Sobre el escritorio, cerca de los dos brazos izquierdos (el de cuero y el de carne y hueso) que en mutua labor sostienen a Freud en su descenso, reposan unos papeles en discreto desorden, seguramente notas o páginas manuscritas de alguno de sus últimos trabajos. Al fondo, sobre el ventanal, cuelga el pequeño espejo victoriano que Freud usaba para acomodar sus prótesis mandibulares antes de pasar al consultorio (donde Jofi rara vez se le separaba), y ahora es posible vislumbrar en él la calva occipital del analista. De uno concentrarse en tal reflejo especular pensaría de inmediato en el cráneo freudiano que inmortalizó en un boceto Salvador Dalí, el mismo que hizo decir al pintor de Figueras haber replicado la imagen de una inminente calavera.
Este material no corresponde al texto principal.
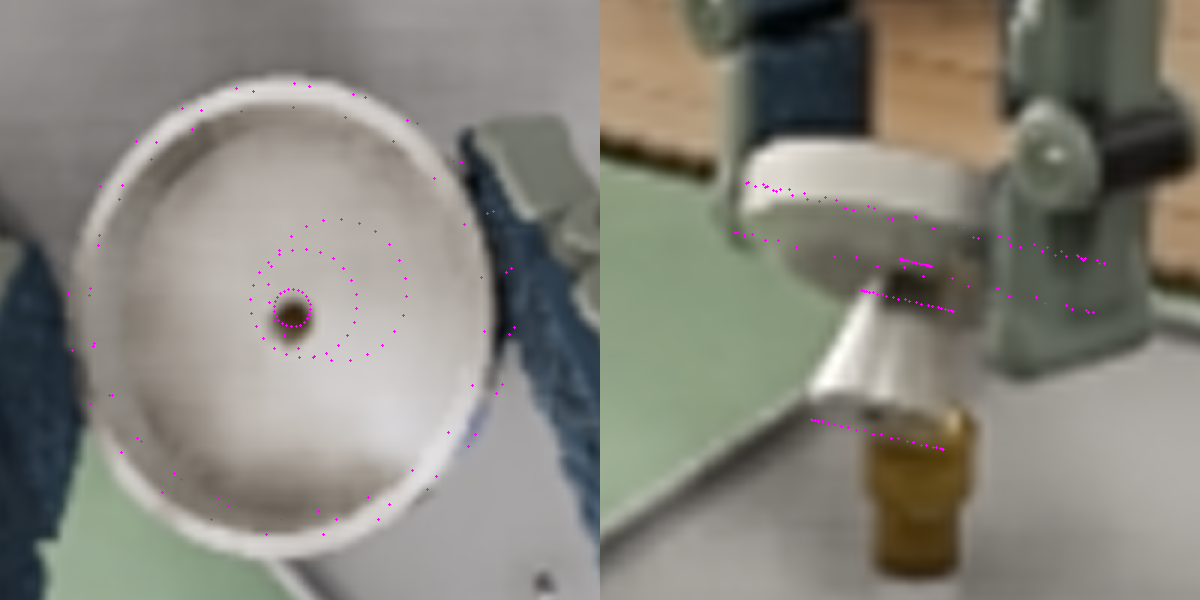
Pero el punto de fuga del retrato lleva el ojo observador hacia la perra, que parece no interesarse en la cámara y algo atisba en la lejanía, en esa actitud tan de los canes de mirar inquietamente el vacío que ha llevado a alguna gente a atribuirles la facultad de divisar espíritus. Suele creerse que el reloj gobernaba implacable el tiempo que duraban las sesiones en Bergasse 19, pero según cuenta Martin Freud en su libro sobre su padre, cuando Jofi ―que solía estar tumbada al lado del diván― se levantaba bostezando, Freud veía en su gesto perruno el signo fehaciente de que era momento de cortar, si bien ella podía anticiparse uno o dos minutos precipitando una suerte de escansión lacaniana avant la lettre. Jofi moriría de un ataque cardíaco pocas semanas después de ser tomada esta foto. Freud ―reconociendo en el amor a estos animales uno de cuño especial, pues, decía, es ajeno a la ambivalencia― confesó en una carta a Arnold Zweig que su duelo por la perra le parecía algo irreal, "sin embargo, por supuesto, no podemos fácilmente desembarazarnos de 7 años de intimidad". El creador del psicoanálisis sobreviviría dos años a su mascota, pero aquí de octogenario ya daba la impresión de cargar sobre su espalda el peso de todo el siglo XX. Y el tiempo parece no desmentir lo que decía en silencioso rictus su columna vertebral.